L’Europe serre la vis : le Parlement européen veut interdire l’accès aux plateformes en ligne aux moins de 16 ans

Bruxelles passe à l'offensive contre le numérique jeunesse
Le Parlement européen dégaine une résolution choc qui pourrait bouleverser les habitudes de millions de familles. Objectif affiché : protéger les mineurs des dangers du web. Objectif caché : créer un précédent réglementaire lourd de conséquences.
Une mesure radicale aux contours flous
Quelles plateformes seront concernées ? Les réseaux sociaux évidemment, mais aussi les sites de jeux, les marketplaces, les applications de dating ? Le texte reste étonnamment vague sur ce point crucial. Les géants tech devront développer des systèmes de vérification d'âge robustes - un casse-tête technique et un cauchemar pour les libertés individuelles.
Les implications financières cachées
Derrière les bonnes intentions affichées se cache une réalité moins glorieuse : chaque nouvelle régulation crée son marché. Les startups de vérification d'âge voient déjà leurs valorisations s'envoler, tandis que les cabinets de conseil en compliance se frottent les mains. Une manne prévisible dans un secteur en quête perpétuelle de nouveaux relais de croissance.
Le digital version couvre-feu - protection nécessaire ou infantilisation déguisée ?
La résolution a été adoptée à unetronmajorité.
La résolution a été approuvée mercredi par le Parlement européen et a recueilli 483 voix pour, 92 contre et 86 abstentions, soulignant la convergence des opinions sur le sujet.
La résolution non contraignante préconise un âge minimum par défaut de 16 ans pour accéder aux médias sociaux et aux chatbots d'IA afin de garantir une « interaction en ligne adaptée à l'âge ».
Les plateformes en ligne, qui sont réglementées par la loi européenne sur les services numériques (DSA), sont tenues de se conformer aux lois nationales ; chaque pays a donc le droit de fixer des conditions d'âge minimum.
Un communiqué publié sur le site internet du Parlement européen indique que les députés soutiennent l'âge de 16 ans comme âge minimum requis pour accéder aux réseaux sociaux, aux plateformes de partage de vidéos et aux assistants vocaux. Cependant, les jeunes de 13 à 16 ans peuvent y accéder avec l'autorisation de leurs parents.
Ils ont également exigé une limite d'âge numérique européenne harmonisée de 13 ans, en dessous de laquelle aucun mineur ne pourrait accéder aux plateformes de médias sociaux, aux services de partage de vidéos et aux compagnons IA.
Pour l'instant, la résolution n'est contraignante ni juridiquement ni autrement, et est considérée comme une prise de position politique exprimant la position du Parlement sur la question.
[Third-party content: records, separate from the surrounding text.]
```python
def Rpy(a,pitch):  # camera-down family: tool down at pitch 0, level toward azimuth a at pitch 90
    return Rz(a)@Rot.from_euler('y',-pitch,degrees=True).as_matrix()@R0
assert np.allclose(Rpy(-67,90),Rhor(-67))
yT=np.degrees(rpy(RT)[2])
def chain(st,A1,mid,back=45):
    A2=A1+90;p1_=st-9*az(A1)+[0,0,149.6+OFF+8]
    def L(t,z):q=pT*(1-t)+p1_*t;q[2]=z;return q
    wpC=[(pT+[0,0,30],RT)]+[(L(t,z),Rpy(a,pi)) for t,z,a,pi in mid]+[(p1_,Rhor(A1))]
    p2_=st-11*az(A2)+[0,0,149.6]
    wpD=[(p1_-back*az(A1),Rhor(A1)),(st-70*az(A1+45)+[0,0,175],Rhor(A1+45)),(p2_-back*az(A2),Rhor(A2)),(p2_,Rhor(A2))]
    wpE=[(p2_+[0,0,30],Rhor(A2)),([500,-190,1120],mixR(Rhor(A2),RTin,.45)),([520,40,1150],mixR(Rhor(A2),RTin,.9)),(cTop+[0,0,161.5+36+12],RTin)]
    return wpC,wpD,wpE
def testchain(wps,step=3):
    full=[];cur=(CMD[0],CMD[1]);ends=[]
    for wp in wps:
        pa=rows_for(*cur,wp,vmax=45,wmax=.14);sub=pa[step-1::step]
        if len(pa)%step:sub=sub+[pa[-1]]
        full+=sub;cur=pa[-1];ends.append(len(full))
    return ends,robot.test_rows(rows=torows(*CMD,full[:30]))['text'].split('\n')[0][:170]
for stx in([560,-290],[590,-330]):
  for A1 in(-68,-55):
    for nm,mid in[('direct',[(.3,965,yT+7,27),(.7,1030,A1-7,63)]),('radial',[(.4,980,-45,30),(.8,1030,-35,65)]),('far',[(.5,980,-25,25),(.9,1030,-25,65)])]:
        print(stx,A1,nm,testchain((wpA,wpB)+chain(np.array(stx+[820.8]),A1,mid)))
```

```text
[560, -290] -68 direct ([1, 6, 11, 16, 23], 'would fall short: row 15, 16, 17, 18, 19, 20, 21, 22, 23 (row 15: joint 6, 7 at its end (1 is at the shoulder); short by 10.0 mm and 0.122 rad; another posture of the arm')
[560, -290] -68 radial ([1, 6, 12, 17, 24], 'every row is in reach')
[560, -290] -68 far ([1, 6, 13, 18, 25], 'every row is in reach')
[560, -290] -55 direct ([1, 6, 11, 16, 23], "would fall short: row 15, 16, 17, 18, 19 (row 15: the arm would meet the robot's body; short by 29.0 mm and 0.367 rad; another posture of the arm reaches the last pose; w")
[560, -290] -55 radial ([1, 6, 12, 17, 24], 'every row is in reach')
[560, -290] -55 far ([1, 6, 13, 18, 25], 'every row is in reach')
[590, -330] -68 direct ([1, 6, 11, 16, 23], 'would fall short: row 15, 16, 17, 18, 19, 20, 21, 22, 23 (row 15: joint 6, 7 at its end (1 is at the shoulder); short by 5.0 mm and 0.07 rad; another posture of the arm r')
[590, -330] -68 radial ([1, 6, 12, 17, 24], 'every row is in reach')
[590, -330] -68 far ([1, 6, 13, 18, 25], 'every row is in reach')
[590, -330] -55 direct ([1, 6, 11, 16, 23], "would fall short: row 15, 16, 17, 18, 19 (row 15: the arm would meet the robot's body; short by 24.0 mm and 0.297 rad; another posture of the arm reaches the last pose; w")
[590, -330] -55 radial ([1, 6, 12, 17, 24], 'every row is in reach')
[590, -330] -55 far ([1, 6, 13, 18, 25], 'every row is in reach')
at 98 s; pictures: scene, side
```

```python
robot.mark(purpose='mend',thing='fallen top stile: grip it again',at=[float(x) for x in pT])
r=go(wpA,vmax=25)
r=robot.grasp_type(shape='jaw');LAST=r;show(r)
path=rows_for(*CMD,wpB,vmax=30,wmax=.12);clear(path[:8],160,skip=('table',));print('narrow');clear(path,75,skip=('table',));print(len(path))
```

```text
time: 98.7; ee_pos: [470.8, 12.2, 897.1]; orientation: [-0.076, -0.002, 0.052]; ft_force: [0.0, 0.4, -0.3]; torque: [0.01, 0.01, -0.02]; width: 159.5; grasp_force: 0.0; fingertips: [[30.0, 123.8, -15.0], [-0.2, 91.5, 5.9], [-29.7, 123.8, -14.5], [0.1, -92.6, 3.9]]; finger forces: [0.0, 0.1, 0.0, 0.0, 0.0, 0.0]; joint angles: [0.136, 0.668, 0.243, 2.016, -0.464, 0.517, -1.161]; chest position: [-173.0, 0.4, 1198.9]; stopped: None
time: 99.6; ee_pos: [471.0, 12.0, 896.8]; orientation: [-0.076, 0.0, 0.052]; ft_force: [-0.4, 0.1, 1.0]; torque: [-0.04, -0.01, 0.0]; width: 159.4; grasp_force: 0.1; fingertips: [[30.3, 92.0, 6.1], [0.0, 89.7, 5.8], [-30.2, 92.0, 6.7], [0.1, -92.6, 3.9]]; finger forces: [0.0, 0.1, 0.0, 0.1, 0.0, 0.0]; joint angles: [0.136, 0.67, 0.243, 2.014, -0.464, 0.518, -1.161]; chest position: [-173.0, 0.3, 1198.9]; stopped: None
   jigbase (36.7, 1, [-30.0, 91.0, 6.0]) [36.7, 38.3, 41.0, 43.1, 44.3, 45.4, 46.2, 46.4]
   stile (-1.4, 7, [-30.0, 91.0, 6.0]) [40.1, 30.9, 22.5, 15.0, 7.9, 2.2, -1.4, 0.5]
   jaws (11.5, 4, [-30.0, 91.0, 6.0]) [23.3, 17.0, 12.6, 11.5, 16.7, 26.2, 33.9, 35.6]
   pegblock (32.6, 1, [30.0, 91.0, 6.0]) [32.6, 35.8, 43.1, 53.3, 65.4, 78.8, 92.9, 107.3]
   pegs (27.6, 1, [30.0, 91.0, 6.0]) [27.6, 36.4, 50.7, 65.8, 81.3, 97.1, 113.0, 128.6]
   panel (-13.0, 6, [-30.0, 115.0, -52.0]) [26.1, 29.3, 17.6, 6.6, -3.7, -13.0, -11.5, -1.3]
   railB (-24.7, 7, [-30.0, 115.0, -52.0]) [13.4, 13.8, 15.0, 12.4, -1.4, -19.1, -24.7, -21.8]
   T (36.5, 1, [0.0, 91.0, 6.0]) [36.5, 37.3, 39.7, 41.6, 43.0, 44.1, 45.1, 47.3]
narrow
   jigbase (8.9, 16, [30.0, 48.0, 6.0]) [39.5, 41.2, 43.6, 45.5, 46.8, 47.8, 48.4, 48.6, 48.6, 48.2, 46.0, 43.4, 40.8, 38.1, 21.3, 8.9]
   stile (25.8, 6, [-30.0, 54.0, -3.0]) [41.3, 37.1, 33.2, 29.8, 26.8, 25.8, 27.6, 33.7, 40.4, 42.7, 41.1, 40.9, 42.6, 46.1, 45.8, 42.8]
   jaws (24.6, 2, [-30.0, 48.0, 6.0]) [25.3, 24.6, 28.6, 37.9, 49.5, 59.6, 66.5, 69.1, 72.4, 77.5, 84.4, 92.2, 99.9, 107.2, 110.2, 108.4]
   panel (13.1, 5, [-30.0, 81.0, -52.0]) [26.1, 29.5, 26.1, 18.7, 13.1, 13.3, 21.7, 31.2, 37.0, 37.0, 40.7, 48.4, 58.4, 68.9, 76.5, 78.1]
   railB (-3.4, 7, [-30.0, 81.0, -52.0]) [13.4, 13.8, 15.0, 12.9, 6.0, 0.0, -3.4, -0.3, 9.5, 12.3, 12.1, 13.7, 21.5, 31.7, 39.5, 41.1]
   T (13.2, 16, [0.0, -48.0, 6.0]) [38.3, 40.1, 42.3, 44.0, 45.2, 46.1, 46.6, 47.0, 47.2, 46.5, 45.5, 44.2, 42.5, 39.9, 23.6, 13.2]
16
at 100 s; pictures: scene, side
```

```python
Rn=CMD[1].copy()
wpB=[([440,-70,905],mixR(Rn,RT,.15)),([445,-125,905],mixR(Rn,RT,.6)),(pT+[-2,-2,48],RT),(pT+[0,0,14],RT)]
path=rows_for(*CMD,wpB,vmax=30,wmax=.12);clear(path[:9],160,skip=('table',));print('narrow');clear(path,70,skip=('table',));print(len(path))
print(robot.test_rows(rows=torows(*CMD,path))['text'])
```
Pour qu'elle devienne contraignante, une législation nécessiterait des propositions formelles de la Commission européenne, ainsi que des négociations entre les États membres de l'UE et le Parlement, un processus qui pourrait prendre des années.
La résolution prévoit également des mesures telles que l'interdiction des fonctionnalités addictives conçues pour maintenir les enfants scotchés aux écrans, de la publicité mensongère et des éléments assimilables à des jeux de hasard. Les sites web et les applications qui refusent de se conformer à cette réglementation s'exposent à un blocage pur et simple.
Des pays interdisent les réseaux sociaux aux mineurs.
L'exploitation des mineurs sur les réseaux sociaux est l'un des effets les plus déplorables de ces plateformes. Cependant, certains pays ont pris des mesures pour protéger les mineurs, à l'instar de la récente proposition de l'UE.
Des rapports récents indiquent que certains pays, dont la Malaisie et l'Australie, accélèrent le rythme des mesures prises pour protéger leurs mineurs sur les réseaux sociaux.
Selon une annonce faite dimanche 23 novembre par Fahmi Fadzil, ministre malaisien des communications, dans le cadre d'un effort visant à protéger les enfants des préjudices en ligne tels que la cyberintimidation et les abus sexuels, la Malaisie interdira aux personnes de 16 ans et moins d'utiliser les médias sociaux en 2026.
« Je crois que si le gouvernement, les organismes de réglementation et les parents jouent tous leur rôle, nous pouvons garantir qu’Internet en Malaisie soit non seulement rapide, répandu et abordable, mais surtout sûr, en particulier pour les enfants et les familles », a déclaré .
Il affirme également que les plateformes numériques sont tenues de mettre en place un système de vérification d'dentdes clients d'ici l'année prochaine.
« Nous espérons que d'ici l'année prochaine, les plateformes de médias sociaux se conformeront à la décision du gouvernement d'interdire aux personnes de moins de 16 ans d'ouvrir des comptes d'utilisateurs », a déclaré Fadzil, selon Reuters et The Star.
Le ministre a également indiqué que son gouvernement suivrait de près la mise en œuvre par l'Australie d'une limite d'âge similaire pour les utilisateurs des réseaux sociaux, qui devrait entrer en vigueur en décembre prochain.
« D’autres pays peuvent avoir leurs propres approches, et nous les étudierons », a-t-il déclaré.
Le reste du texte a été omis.